This little piggy went to Mexico…

This little piggy went to Mexico…

It’s been quite a week for H1N1 influenza A. What’s that? You never heard of H1N1 influenza A? Perhaps you’re more familiar with its other name — swine flu.

The name of the disease has been just as controversial as the recent outbreak that has now been traced back to Mexico.

Earlier this week, you may remember an Israeli health official saying the disease should be renamed “Mexican flu” because of sensitivities to kashrut laws. Pigs = treyfe.

Well, Mexico didn’t quite like that and filed a complaint, which led that health official to basically say, “Just kidding!”

That bit of news is really buried in The Jerusalem Post articles, but it is there if you look for it.

But wait, Jews aren’t the only ones uncomfortable with the pig references. Egypt has ordered all pigs in the country to be destroyed. Halal, like kashrut, forbids the consumption of pork products. Yet both Israel and Egypt have thriving pig farm industries. Well, not for long.

“It has been decided to slaughter all pigs in the country immediately,” Minister of Health Hatem al-Gabali said on Wednesday afternoon.

Despite my kosher leanings, even I think destroying the entire pig population seems a bit harsh — especially since the swine flu is not spread by pigs. Minor detail. But Egypt has never let minor details stand in its way before.

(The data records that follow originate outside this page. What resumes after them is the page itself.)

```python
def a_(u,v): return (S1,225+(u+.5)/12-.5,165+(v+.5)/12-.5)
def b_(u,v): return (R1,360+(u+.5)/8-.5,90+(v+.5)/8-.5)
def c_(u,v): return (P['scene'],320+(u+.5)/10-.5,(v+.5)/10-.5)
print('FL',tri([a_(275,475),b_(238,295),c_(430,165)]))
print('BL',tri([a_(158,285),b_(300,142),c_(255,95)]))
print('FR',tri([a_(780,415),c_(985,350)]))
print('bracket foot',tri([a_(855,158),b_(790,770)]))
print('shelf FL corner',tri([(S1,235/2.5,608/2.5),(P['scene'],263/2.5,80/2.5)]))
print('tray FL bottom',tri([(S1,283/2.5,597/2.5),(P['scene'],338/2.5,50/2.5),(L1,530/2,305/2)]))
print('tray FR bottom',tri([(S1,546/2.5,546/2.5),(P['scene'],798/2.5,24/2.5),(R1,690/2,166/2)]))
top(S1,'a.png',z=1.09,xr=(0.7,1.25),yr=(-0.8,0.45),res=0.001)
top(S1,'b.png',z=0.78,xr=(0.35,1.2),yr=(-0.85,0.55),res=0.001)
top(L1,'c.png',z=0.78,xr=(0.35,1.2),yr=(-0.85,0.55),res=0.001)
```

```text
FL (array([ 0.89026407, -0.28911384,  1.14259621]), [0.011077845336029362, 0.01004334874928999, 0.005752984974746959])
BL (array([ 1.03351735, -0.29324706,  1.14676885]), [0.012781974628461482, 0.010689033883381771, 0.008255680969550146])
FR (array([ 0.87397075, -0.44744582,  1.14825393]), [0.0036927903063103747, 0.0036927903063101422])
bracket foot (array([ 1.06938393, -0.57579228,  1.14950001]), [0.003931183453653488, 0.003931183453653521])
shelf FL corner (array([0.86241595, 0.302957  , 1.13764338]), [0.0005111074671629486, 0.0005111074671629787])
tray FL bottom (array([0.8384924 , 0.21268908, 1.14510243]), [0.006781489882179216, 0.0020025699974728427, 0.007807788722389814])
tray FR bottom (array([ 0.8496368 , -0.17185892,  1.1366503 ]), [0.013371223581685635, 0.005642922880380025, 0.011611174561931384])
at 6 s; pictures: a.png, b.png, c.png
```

So, the World Health Organization earlier today decided it should do something to prevent further misunderstandings with our split-hoofed friend that does not chew its own cud. The organization announced that it is officially changing the name from swine flu to its scientific — if much less common — name: H1N1 influenza A. The details.

In the words of A.C. Slater from “Saved By The Bell,” “Oink, oink, baby.”